Anyhow, journalists are seen as intruders, undesirables, born with plenty of okro in the mouth; maybe some also in the nose. Some of my friends are no longer too close because they fear I’d give them full coverage in the Sikaman Palava column. Ha ha ha! What a funny world!
Well, people like my Uncle, Sir Kofi Jogolo, my former classmate and born-mathematician, Kwame Korkorti, and ex-football star cum human-salamander Kofi Kokotako don’t mind featuring in the hilarious inches of this column. Kofi Owuo alias Death By Poverty is one personality who has to be mentioned in this palaver.
These are people who are going to live long, primarily because they see the world as one big ball of fun. When Kwame Korkorti was told that his dear mother was dead at home, he smiled and asked the bearer of the message whether his mother had cooked the afternoon meal before claiming she was dead. Until her death, Korkorti ate his lunch at his mother’s end.
When my Uncle Kofi Jogolo was picked and lost 1,500 dollars and a good amount of Sikaman currency, he didn’t lament the loss. Instead he was amused. In fact, he was almost glad about it, because he grinned from ear to ear, stroked his delicate moustache and congratulated the thief, adding that “He is smarter than I am.” Yeah, Jogolo is the man who employs a Swedish barber to trim his moustache.

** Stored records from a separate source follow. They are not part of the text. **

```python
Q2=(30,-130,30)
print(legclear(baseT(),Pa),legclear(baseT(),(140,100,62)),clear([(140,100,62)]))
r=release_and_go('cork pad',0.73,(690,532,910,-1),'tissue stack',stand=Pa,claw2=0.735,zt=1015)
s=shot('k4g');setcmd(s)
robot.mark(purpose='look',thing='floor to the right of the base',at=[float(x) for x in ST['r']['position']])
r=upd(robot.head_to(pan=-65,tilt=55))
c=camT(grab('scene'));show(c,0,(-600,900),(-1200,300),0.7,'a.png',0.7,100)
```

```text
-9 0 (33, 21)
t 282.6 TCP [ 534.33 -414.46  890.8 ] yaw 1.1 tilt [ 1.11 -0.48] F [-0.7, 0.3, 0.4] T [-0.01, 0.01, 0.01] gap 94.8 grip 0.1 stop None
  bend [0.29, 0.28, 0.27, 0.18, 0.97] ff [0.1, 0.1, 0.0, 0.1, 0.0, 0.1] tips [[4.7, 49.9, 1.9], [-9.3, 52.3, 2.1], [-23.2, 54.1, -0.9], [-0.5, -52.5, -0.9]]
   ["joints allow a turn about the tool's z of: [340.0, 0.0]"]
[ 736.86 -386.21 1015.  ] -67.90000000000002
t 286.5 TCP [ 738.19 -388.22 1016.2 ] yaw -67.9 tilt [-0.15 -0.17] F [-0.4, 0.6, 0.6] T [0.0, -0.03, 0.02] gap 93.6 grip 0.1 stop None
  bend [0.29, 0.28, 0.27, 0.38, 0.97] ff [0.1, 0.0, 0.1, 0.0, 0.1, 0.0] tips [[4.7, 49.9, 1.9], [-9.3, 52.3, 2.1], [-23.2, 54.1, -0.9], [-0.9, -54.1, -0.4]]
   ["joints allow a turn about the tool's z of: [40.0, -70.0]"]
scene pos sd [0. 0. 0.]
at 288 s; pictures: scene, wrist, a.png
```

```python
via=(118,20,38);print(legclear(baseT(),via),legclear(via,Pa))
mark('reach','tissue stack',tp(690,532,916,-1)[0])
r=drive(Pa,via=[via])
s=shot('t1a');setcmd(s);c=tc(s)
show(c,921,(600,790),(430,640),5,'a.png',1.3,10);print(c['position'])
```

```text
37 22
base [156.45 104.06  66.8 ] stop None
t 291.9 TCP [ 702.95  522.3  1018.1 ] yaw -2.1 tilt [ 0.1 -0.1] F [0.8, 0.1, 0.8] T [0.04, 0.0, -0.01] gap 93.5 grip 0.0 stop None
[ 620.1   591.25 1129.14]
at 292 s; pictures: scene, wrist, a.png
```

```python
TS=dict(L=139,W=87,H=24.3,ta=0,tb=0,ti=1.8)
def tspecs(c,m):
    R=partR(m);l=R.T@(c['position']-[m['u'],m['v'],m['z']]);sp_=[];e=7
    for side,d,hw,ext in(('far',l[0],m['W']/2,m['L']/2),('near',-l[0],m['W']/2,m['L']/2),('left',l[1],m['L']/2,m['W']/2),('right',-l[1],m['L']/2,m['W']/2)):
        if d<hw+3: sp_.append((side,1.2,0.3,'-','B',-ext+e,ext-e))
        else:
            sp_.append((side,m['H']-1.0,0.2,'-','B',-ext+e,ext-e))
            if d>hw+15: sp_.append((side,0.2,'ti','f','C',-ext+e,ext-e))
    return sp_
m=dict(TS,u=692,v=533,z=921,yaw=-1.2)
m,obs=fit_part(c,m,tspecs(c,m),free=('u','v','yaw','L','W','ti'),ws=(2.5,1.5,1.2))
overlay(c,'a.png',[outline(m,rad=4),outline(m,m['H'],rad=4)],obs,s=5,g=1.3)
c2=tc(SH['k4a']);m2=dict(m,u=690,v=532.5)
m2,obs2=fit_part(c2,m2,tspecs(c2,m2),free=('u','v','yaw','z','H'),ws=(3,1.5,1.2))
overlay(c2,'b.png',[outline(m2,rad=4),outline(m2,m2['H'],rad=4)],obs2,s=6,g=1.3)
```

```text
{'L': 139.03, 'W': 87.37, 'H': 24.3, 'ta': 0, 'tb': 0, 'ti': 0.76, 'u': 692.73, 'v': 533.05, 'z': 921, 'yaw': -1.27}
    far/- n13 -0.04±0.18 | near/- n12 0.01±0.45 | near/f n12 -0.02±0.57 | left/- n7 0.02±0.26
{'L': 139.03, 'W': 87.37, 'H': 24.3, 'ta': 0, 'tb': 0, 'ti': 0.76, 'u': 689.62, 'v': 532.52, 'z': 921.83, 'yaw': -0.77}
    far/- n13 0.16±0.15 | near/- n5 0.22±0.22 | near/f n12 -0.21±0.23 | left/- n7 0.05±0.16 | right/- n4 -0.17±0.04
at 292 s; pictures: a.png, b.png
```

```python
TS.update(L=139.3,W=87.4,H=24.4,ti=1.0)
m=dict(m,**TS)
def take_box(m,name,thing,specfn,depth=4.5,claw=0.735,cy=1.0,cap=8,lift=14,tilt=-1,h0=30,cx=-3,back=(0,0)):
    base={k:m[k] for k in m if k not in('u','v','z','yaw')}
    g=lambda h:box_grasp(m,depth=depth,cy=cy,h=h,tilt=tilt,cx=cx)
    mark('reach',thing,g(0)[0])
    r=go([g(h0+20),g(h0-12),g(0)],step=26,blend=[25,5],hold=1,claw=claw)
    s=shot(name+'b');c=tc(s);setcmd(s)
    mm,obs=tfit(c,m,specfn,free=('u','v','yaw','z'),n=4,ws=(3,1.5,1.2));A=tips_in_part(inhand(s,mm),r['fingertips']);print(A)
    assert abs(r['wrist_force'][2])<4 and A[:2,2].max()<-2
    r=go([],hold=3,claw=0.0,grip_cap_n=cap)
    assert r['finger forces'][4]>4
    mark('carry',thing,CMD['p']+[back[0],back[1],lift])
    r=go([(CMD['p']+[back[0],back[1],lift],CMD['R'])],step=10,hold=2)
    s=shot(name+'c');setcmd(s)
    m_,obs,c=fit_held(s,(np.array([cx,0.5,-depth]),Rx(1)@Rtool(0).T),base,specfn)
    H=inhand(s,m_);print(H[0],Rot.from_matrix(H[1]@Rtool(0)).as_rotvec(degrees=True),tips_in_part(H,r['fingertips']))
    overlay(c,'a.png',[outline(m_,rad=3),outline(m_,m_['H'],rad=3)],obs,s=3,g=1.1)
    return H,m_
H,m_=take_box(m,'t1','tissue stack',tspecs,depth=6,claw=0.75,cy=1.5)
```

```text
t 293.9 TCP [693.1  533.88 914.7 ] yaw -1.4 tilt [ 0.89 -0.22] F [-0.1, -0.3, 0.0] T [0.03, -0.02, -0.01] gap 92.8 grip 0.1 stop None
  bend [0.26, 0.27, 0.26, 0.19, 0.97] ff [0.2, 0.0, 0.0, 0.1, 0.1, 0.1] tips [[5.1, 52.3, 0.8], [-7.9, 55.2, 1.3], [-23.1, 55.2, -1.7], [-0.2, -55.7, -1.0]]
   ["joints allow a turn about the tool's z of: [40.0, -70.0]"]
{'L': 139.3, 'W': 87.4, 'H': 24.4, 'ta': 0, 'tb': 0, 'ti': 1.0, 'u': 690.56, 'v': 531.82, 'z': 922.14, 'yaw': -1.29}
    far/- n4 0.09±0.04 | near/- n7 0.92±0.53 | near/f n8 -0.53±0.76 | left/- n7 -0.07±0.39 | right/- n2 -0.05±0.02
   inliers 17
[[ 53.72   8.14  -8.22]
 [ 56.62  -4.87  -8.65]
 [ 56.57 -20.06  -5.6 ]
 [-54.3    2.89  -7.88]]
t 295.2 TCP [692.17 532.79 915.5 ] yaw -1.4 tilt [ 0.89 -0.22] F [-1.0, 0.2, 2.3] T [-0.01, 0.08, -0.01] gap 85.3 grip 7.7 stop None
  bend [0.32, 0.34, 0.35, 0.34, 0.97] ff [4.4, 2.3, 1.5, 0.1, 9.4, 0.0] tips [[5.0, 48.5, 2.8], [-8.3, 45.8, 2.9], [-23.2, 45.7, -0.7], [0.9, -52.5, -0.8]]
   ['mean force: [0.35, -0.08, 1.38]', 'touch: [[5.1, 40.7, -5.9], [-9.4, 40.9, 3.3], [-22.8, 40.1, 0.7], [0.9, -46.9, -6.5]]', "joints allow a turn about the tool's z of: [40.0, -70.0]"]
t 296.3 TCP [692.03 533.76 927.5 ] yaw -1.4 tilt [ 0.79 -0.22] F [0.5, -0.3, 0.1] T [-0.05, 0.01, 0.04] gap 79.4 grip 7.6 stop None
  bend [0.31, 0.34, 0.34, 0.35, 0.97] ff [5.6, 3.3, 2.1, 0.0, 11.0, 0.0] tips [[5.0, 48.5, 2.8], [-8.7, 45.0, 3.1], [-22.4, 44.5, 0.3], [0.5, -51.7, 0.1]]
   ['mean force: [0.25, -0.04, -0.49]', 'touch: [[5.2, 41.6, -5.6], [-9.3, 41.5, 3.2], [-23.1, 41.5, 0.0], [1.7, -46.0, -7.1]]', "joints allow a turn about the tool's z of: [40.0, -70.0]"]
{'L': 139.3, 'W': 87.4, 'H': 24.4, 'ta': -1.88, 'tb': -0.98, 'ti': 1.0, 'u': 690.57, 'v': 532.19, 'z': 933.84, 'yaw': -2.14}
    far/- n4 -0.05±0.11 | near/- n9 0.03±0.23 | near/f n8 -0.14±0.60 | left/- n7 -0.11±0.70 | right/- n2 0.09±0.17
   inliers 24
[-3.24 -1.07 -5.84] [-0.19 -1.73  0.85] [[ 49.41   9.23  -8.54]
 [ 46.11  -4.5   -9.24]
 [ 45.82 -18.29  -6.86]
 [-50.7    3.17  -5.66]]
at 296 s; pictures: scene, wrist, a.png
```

And when Kofi Kokotako was unemployed and was nearly hit by an articulated truck, he called the driver a fool. “The idiot should have killed me,” he said to me. “Didn’t he know I was unemployed and suffering?”
Today, Kokotako is employed as a Reverend and is not doing badly at all. Thanks to the regular silver collection.
And what about Kofi Owuo, the celebrated poor man. His wife left him not because he was poor, but because he swore in front of her that he would never prosper.
The following dawn the wife packed bag and baggage and went back to her parents and told them all about her husband’s alliance with poverty. Her parents were bewildered and called the alliance unholy. They had no option than to send back Owuo’s drinks to end the marriage.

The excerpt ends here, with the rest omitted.